Заработки адвоката складываются из тех гонораров, которые клиенты вносят в кассу юридической консультации, строго в соответствии с существующей таксой на разные виды юридической помощи. Каждый такой гонорар зачисляется на счет адвоката, который ведет это конкретное дело, и в конце месяца выплачивается ему, за вычетом всех тех налогов, которые взимаются со всех граждан Советского Союза, и дополнительных сумм, удерживаемых на содержание обслуживающего штата коллегии и на аренду помещений для юридических консультаций и президиума. В общей сложности эти отчисления в разное время составляли от 20 до 30 процентов от заработка адвоката.
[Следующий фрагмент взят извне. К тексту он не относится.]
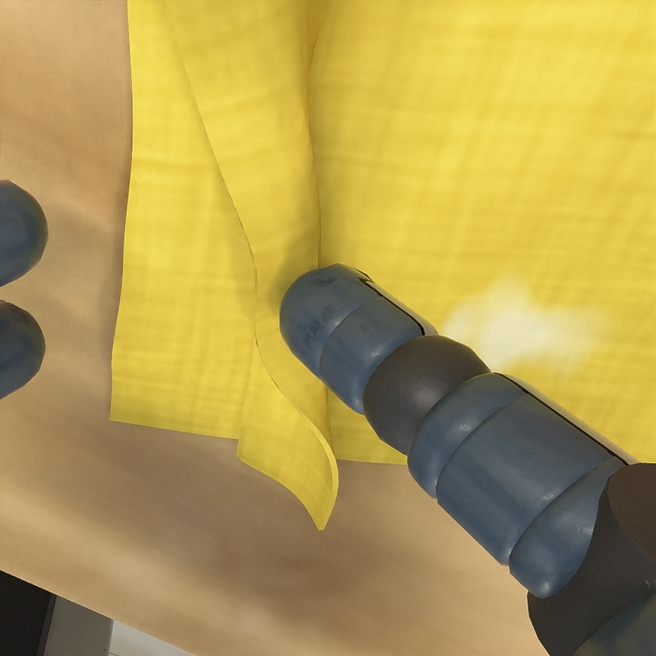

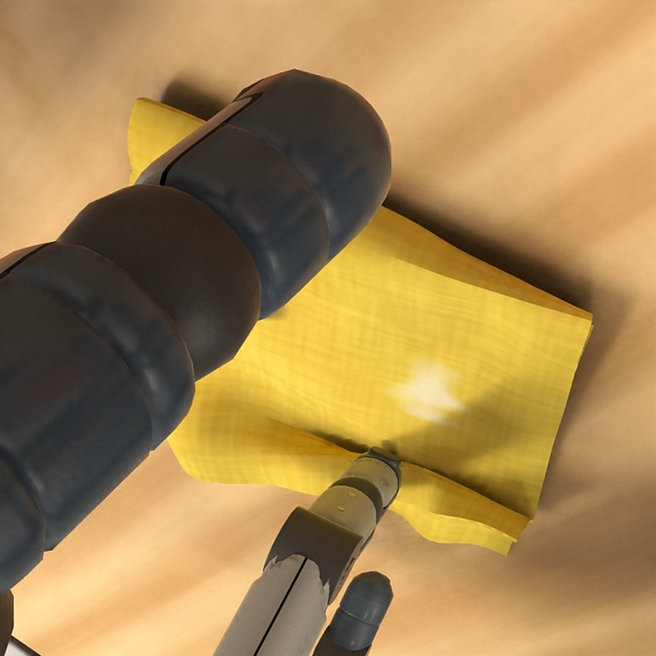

И все же даже при очень интенсивной работе (на мой взгляд, неизбежно сказывающейся на ее качестве) официальный заработок адвоката, который проводит мелкие дела продолжительностью от одного до трех дней, не может обеспечить ему приличного уровня жизни. Как это ни парадоксально, но в еще худшем положении оказываются более квалифицированные адвокаты, участвующие в длительных сложных делах, требующих серьезной подготовки.
Именно это и породило то явление, которое прочно и почти всеохватывающе вошло в жизнь адвокатуры и которое на адвокатском жаргоне называется «микст». «Микст» – это дополнительное, неофициальное вознаграждение, которое платит клиент непосредственно адвокату. Но это не взятка. «Микст» дается не за результат по делу, который от адвоката не зависит. Это гонорар за работу. «Микст» составляет существенную часть заработка адвоката.
Я пишу об этом, хотя и понимаю, что мой рассказ не украшает коллегию, а ее интересы и ее престиж мне очень дороги. Но, рассказывая в книге и хорошее, и дурное о суде и прокуратуре, я не вправе умолчать и об этом.
Уверена, что большинство адвокатов даже не видит в получении дополнительного вознаграждения ничего безнравственного, считая, что явно несправедливая система оплаты труда дает им право на этот корректив. Конечно, каждый предпочел бы открытое и узаконенное свободное соглашение с клиентом этому неофициальному, а потому и очень опасному методу оплаты. Ведь адвокат, получивший «микст», оказывается в положении унизительной зависимости от своего клиента. Он знает, что, если клиент сообщит о том, что платил деньги не только в консультацию, но и лично ему, – исключение из коллегии неизбежно.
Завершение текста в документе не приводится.